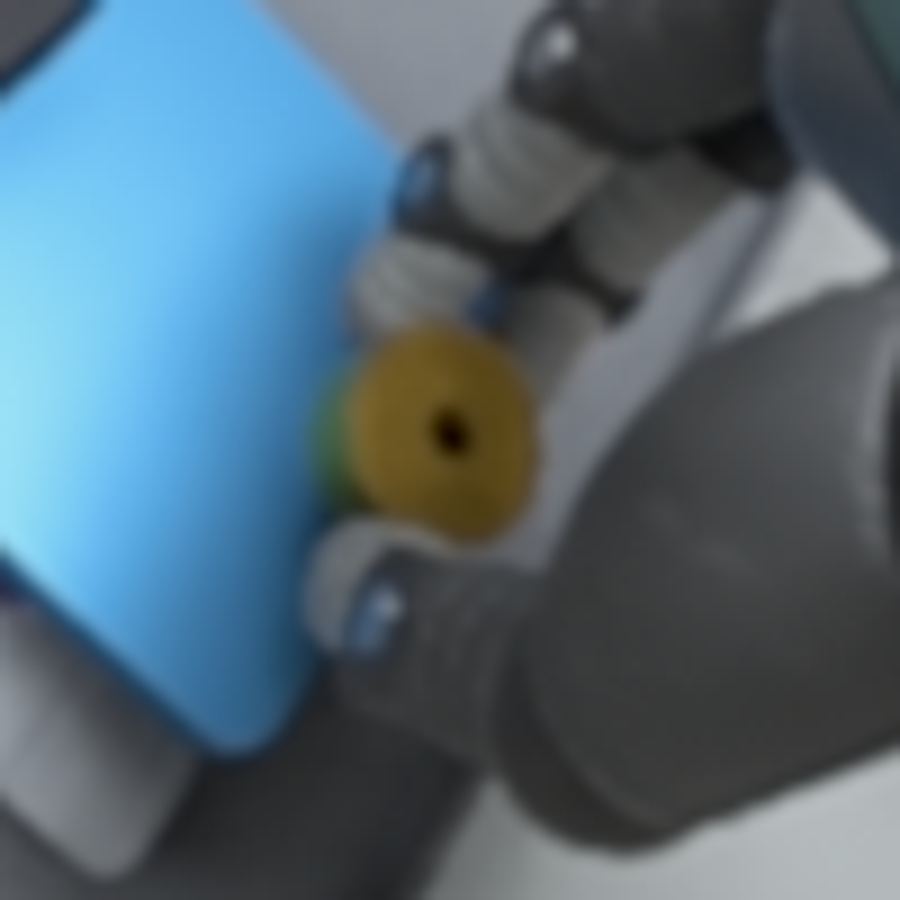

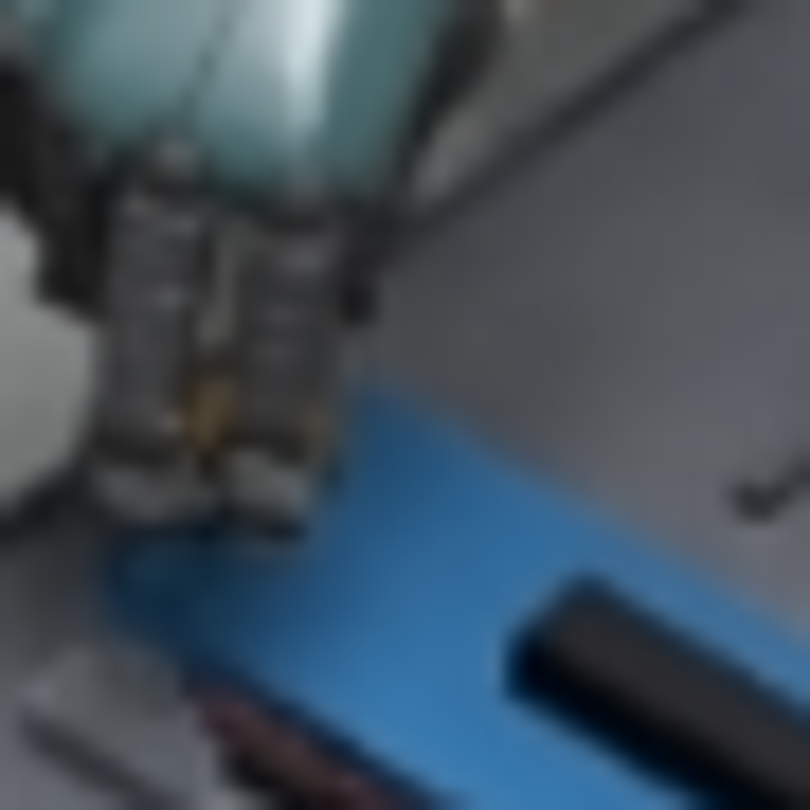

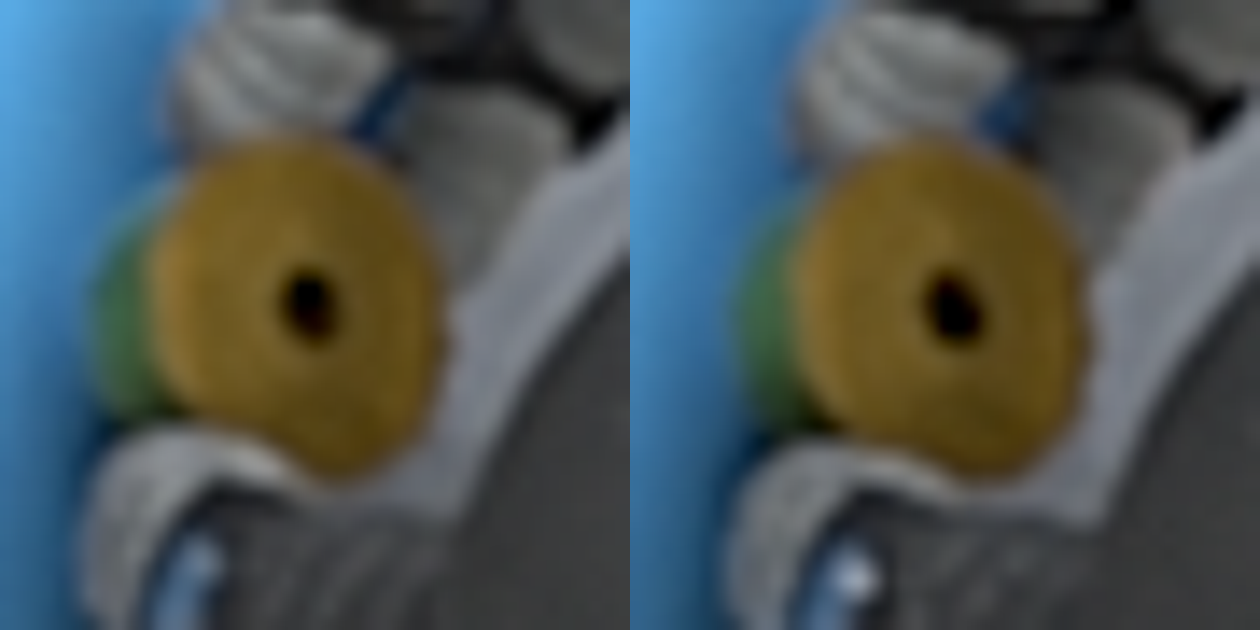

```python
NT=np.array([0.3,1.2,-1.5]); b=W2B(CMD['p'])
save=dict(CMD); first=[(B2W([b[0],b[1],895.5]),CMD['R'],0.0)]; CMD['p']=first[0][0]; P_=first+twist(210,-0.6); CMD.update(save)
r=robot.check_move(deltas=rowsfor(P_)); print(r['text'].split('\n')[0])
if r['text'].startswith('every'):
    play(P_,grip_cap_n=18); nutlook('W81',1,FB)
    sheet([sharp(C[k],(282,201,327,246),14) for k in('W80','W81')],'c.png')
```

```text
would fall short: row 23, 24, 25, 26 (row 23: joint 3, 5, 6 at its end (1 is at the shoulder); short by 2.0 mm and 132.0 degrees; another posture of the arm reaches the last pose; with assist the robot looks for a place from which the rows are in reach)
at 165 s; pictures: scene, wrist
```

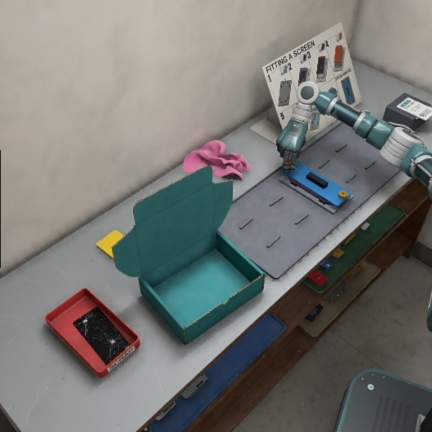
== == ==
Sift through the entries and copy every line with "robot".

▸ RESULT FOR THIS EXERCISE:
r=robot.check_move(deltas=rowsfor(P_)); print(r['text'].split('\n')[0])
would fall short: row 23, 24, 25, 26 (row 23: joint 3, 5, 6 at its end (1 is at the shoulder); short by 2.0 mm and 132.0 degrees; another posture of the arm reaches the last pose; with assist the robot looks for a place from which the rows are in reach)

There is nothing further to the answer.